Michel Guillot

Demography is the only social science to apply a long-term approach to the future. Louis Henry defined it thus: “Using demographic perspectives enables us to calculate and therefore to know the possible size and structure of a population in the future according to this or that assumption.” Alfred Sauvy had already tried out the practice before becoming INED’s first director in1945. Jean Bourgois-Pichat consolidated the method in the 1950s by applying it to a range of countries, and even used it “in reverse” on the past to reconstitute the French population prior to the country’s first census in 1806. The core of the exercise remains to select assumptions on how new generations will behave. To do demographic projections, major international organizations as well as France’s Institute of Statistics and Economic Studies INSEE need information and guidance from experts, and here we see the value of current INED research studies on future developments in mortality at old ages and possible future low fertility levels. Anyone interested in such projections can now access the “population simulator” on the INED website and “play” with various scenarios on how population trends across the world will evolve between now and 2100. 

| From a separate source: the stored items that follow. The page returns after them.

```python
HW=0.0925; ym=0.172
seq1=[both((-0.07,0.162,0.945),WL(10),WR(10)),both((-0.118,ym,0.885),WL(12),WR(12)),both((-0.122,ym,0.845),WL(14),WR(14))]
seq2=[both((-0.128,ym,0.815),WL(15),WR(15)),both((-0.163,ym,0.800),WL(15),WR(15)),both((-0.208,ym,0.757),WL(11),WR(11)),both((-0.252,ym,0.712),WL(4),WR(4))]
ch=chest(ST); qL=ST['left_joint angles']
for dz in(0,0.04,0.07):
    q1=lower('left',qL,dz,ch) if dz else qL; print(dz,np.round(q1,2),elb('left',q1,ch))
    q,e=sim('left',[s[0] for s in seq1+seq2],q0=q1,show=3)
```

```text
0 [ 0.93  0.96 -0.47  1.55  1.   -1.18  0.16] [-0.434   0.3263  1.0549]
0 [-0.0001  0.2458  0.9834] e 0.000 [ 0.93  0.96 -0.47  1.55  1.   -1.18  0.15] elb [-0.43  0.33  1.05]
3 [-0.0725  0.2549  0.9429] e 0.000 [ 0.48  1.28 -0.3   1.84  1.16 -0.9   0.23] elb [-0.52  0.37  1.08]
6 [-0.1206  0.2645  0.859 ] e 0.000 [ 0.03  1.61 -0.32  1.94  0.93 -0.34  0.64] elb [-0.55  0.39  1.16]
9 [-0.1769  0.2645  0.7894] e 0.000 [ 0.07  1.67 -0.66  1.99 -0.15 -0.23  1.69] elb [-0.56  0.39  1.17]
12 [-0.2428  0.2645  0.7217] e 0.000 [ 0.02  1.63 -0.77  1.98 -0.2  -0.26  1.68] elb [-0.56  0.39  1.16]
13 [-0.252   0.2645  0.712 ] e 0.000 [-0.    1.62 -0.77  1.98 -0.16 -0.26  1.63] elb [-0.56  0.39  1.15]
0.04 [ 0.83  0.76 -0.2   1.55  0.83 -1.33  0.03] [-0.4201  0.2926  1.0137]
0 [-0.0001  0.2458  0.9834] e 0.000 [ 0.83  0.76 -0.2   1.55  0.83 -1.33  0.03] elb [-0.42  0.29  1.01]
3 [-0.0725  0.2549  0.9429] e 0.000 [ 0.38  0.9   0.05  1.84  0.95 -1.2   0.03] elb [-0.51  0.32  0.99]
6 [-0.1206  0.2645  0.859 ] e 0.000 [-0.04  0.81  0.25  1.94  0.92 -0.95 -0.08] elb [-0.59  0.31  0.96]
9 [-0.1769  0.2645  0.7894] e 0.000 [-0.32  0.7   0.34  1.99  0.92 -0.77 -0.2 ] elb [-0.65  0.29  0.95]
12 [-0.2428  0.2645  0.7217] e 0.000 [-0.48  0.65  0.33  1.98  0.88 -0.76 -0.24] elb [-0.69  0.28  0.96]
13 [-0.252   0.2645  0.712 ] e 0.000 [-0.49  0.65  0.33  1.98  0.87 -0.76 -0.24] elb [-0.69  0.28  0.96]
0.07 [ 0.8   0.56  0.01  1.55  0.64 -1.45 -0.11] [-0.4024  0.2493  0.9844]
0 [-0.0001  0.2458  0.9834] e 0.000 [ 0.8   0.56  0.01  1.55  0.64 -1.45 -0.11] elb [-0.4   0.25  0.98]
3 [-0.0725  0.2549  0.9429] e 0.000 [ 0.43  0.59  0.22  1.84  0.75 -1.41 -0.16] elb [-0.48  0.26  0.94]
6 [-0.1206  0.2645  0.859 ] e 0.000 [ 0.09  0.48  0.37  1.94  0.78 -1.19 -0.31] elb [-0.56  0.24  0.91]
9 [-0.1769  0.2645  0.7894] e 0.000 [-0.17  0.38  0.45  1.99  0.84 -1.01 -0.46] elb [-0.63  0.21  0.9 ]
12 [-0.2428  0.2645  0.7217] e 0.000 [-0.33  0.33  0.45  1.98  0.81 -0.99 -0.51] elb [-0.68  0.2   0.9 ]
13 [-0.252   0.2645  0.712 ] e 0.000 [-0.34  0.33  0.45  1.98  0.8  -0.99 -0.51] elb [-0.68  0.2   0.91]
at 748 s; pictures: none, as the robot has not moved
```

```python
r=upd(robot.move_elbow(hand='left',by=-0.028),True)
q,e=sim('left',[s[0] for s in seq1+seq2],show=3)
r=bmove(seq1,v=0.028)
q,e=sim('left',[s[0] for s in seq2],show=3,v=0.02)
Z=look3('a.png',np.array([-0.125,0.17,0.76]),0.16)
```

In connection with this year’s celebration of the Institute’s 80 anniversary, INED researcher Michel Guillot reviews the basic principles of population projecting, how methods have evolved, and uncertainties about results. 

(Interviw conducted in April 2025)

When were demographic projections first done and what did they focus on initially?

The first demographic projections only concerned the numerical size of the total population. They were simple population extrapolations that did not yet consider population structure by age and the three demographic processes—mortality, fertility, migration—that account for that structure. Here we can site Malthus’ 1798 Essay where he formulated his celebrated hypothesis of exponential population growth. Later, Quetelet (1835), Verhulst (1838), and then Pearl in the 1920s put forward what is called the logistics law or S-shaped curve” according to which population size tends to stabilize around a limit or limiting value following a phase of rapid growth. Starting in the 1930s, these unreliable extrapolation methods were replaced by what is called the “components” method, where researchers calculate population size changes by age and sex on the basis of assumptions about mortality, fertility, and migration trends. This method, a version of which was initially proposed by Cannan (1895), was independently developed by Whelpton (1928) and is still consensual today. 

What are the easiest and the most difficult demographic phenomena to anticipate?

All three of the demographic processes cited above are difficult to anticipate, each in its own way. For mortality, it is difficult to anticipate epidemics such as HIV and COVID-19, or mortality crises due to conflicts. For fertility, it is difficult to predict the speed at which it will fall in countries that continue to have high rates. Conversely, in low-fertility countries (low fertility defined as below 1.6 children per woman), we currently have few empirical or theoretical guides that we can use to justify assumptions on future developments: in the first case, new upward movement, and in the second, ongoing decline. International migration, meanwhile, is often a response to economic, social, political, and environmental phenomena that are by nature difficult to predict. Of the three processes, fertility is the one that demographic projections are particularly sensitive to. A difference of a few decimals in fertility level can have a strong impact on a population’s future size. In this respect, we can say that fertility assumptions are the most difficult to formulate. Projection errors, observable only afterward by comparing population size actually attained at a given date to size projected earlier for the same date, are due mainly to error in fertility assumptions. 

How have demographic projection calculations evolved over recent decades? Could upcoming technological advances bring about changes in method?

While demographic projection calculations still use the components method, they have greatly evolved in recent years. They now use simulation models that enable researchers to integrate levels of uncertainty about a given population’s future size. We can expect that new technological advances will also improve our knowledge of current populations and so provide a better foundation on which to do demographic projections. However, regardless of what those technological advances are, demographic projections are by nature uncertain. 

Are sustainable development goals (SDGs) considered in demographic projections? Will they be

The latest projections by the Wittgenstein Centre for Demographic and Global Human Capital include a scenario that integrates SDG 4, the goal of instituting quality universal primary and secondary education by 2030 (K. C. Samir et al. 2024). The 2020 Institute for Health Metrics and Evaluation projections integrated SDGs into education and contraception needs. However, SDGs are not directly figured in to United Nations Population Division projections. There’s no consensus on integrating such variables as education level or contraception use into demographic projections on fertility, for example. This is why the United Nations favors an approach based mainly on extrapolating from past mortality, fertility, and migration trends.